The sanctions of pleasure are physical, religious, moral
and political. Bentham attaches three conditions to his principle of utility
i.e. (1) it must be clear and precise, (2) it must be the single and sufficient
account of motivation, (3) it must be applicable by means of a ‘moral
calculus’. Bentham ignored the influence of conscience or moral sense
in human conduct. Bentham’s doctrine of utility applied not only to
morals but also to legislation and politics. The aim of law should be to
apportion happiness among the members of a community on the principle of
everybody to count for one, and no one for more than one. Political institutions
ought to be so devised that everybody has a share in the control of government.
Utility, therefore, needs that there should be a democratic and not aristocratic
or royal absolutist government and the government should follow the policy
of Laissez Faire. The principle of utility, therefore, demands
individualism. For the principle of utility, Bentham later substituted the
principle of the greatest happiness of the greatest number. It must be pointed
out that Bentham's psychology is weak and inadequate. Its handling of human
motivation is superficial. Benthamism does not seek to reconcile individual
happiness with social happiness.
Origin of Political Society:
Bentham did not believe in the contractual origin of the state. Political
society, and rights and duties of the state and of the individuals did not
emanate from consent or contract. The ultimate reason for men submitting
to law and government is not original contract but present interest and
utility. Governments exist because they promote happiness i.e. because of
their utility. Men obey the law and the state because know that the “probable
mischief of obedience are less than the probable mischief of disobedience”. If
in a group there is on the part of some of the members the habit of paying
obedience to other members, whether one or more, that whole group constitutes
a political society. To Bentham, therefore, habit, born of utility, and
not contract, is the basis of the state. Bentham's doctrine that utility
was the sole criterion and justification of every institution including
the government was more revolutionary in its implications than the
theory of Natural Rights.
Law and Rights:
Bentham began his political writings at a time when writers
like Thomas Paine and Godwin imbued with the spirit of the Age of Reason
were dilating on Natural Law and the Natural Rights of Man. Bentham rejected
the idea of a law of nature. Nature, to him, was a very vague term and,
therefore, natural law and natural rights were meaningless. Borrowing somewhat
from Hobbes, Bentham conceived of law as the expression of the sovereign
will, in the form of a command, of a political society which gets the natural
obedience of its members. Legislation is the characteristic function of
sovereignty. Law is the expression of will which God and man possess but
not so nature. There can, therefore, be a divine and a human law but no
natural law. But divine law, too, is unascertainable and, therefore, in
every political society, there must be some human will which gives law and
which holds the sovereign power. Law, to Bentham aims at four ends i.e.

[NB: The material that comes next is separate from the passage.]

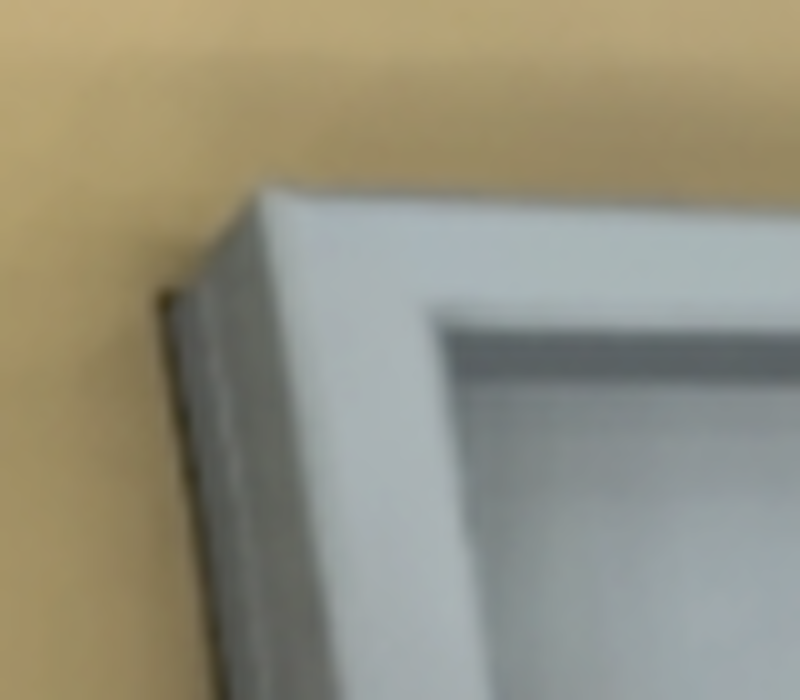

security, substance, abundance, equality. It is general obedience
which gives a law its permanence and makes it effective and thus enables
it to promote the greatest happiness of the greatest number. Bentham believed
in natural rights as little as in natural law, and characterized them as
simple nonsense. Rights are not natural but are created by law whose worth
depends on its utility. Bentham thus replaced natural rights by utility.
Bentham believed in freedom and equality but he would not base them on natural
law.
Bentham on Sovereignty:
Bentham gave unlimited powers to the sovereign who could
legislate for all and everything. “The supreme governor’s authority
though not infinite allowed to be indefinite, unless limited by express
convention”. The only conceivable restraint on a sovereign is his
own anticipation popular resistance, base on popular interests. Bentham
believed in written constitutions to ensure a rational government of people,
but he was against any bills of rights and he would give his sovereign the
power to amend the constitution. A government was liberal or despotic according
to the arrangement of distribution and application of supreme power. the
sovereign was not bound to respect any individual rights. A right involves
a correlative duty but duty has no other basis than interest or utility.

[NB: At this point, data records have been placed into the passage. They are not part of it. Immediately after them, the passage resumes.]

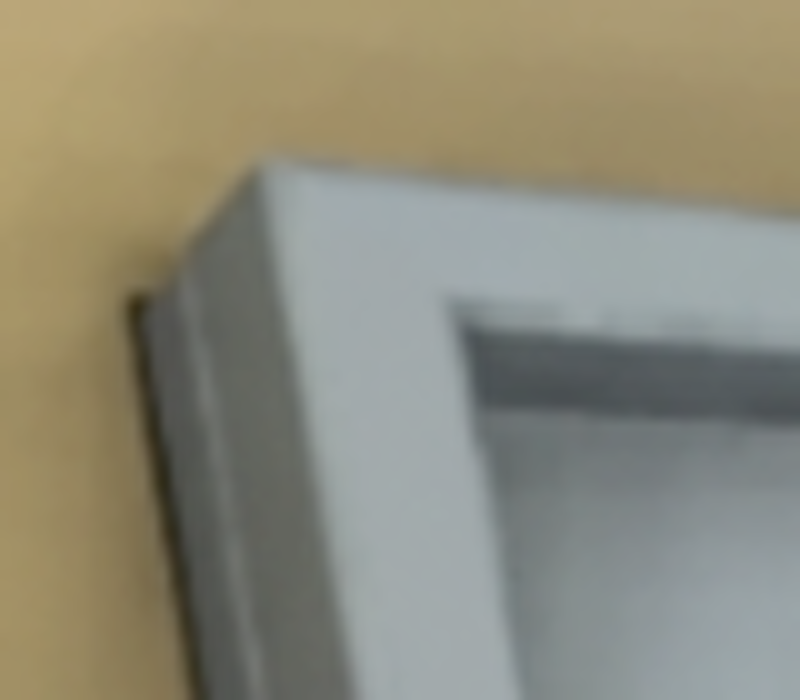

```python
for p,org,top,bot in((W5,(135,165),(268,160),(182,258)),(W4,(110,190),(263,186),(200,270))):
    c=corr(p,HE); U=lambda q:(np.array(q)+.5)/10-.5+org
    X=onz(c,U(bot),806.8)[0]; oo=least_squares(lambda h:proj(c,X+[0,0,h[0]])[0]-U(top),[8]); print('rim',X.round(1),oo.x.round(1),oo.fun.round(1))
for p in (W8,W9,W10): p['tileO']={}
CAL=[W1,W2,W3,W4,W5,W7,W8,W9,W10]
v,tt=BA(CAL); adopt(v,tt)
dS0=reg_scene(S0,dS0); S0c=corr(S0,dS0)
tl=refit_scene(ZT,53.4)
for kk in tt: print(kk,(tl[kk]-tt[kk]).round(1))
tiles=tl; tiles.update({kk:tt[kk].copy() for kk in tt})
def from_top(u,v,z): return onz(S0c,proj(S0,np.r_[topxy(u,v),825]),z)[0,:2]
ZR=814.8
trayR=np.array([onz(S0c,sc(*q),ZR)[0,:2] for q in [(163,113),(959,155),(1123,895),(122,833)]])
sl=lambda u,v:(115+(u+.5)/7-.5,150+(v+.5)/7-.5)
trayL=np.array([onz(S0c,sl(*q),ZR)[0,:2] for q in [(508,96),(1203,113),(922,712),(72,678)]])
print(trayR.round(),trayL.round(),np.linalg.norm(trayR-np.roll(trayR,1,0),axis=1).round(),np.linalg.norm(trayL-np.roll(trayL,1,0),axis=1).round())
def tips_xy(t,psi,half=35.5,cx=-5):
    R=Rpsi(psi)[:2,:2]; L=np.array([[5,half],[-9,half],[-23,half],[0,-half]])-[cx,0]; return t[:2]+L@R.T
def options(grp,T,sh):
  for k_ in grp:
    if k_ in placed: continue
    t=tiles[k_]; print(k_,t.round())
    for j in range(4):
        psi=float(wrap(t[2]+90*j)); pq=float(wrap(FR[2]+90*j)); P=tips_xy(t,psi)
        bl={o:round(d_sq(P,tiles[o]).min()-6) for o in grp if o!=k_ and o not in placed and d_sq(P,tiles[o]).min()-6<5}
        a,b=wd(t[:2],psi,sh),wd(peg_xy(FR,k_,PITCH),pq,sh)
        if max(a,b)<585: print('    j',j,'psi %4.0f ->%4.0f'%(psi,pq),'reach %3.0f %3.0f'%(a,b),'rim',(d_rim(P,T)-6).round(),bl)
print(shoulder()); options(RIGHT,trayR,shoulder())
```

B will not perform the duty of respecting A's rights if the consequences
of doing so are not more agreeable to him than those of doing otherwise,
unless the sovereign authority forces him to do so. Hence individual
rights emanate from the sovereign. Bentham recognized three kinds of duties,
political, religious and moral and two kinds of rights, 1egal and moral.
Natural rights had, as observed above, no meaning for him.
Right of Resistance:
Bentham thought that a subject had no legal right to resist
his sovereign. On the other hand he has a legal duty to obey his sovereign
unconditionally. But a subject has a moral right an a moral duty to resist
his sovereign if the utility of resistance were greater than the evil of
resistance. The exercise of his unlimited powers by the sovereign
would depend on considerations of utility.
Government:
The utility of any system of government or law could be
known by correlating, weighing and measuring the factors that enter into
a situation including the important factor of the degree of sensitivity
of the people. Bentham ,believed in the long run a representative democracy
was a form of government more likely than any other to secure the greatest
happiness of the greatest number. The main thing is that the government
should be an agency of good i.e. happiness and not of evil. The constitution
should be so drawn that political power of various individuals and organs
of government could be used for good and not for evil. The extension, duration
and intensity of this power should be properly restricted and delimited
with a view to securing the maximum of happiness and minimum of unhappiness.
This is possible more in a democratic constitution than in any other.
Bentham did not agree with Blackstone on the latter's characterization
of the British constitution as a perfect and suggested some amendments to
it. He was for the introduction of universal manhood suffrage, annual parliaments
and voting by ballot. Bentham was in favour ofa democratic government. He
disliked both the monarchy and the House of Lords in Britain. A
republican government was best because it ensured efficiency, economy, and
supremacy of the people and brought about the greatest good of the greatest
number on the basis of the identity of interests between the ruler and the
ruled. Bentham was in favour of the government adopting the policy of free
trade and laissez faire.
Punishment:
Bentham held that punishment should be preventive and corrective
rather than retaliatory. It should be calculated to prevent the extension
of evil and to secure the extension of good. It, should, therefore, not
be inflicted where it was groundless, needless, ineffective or unprofitable.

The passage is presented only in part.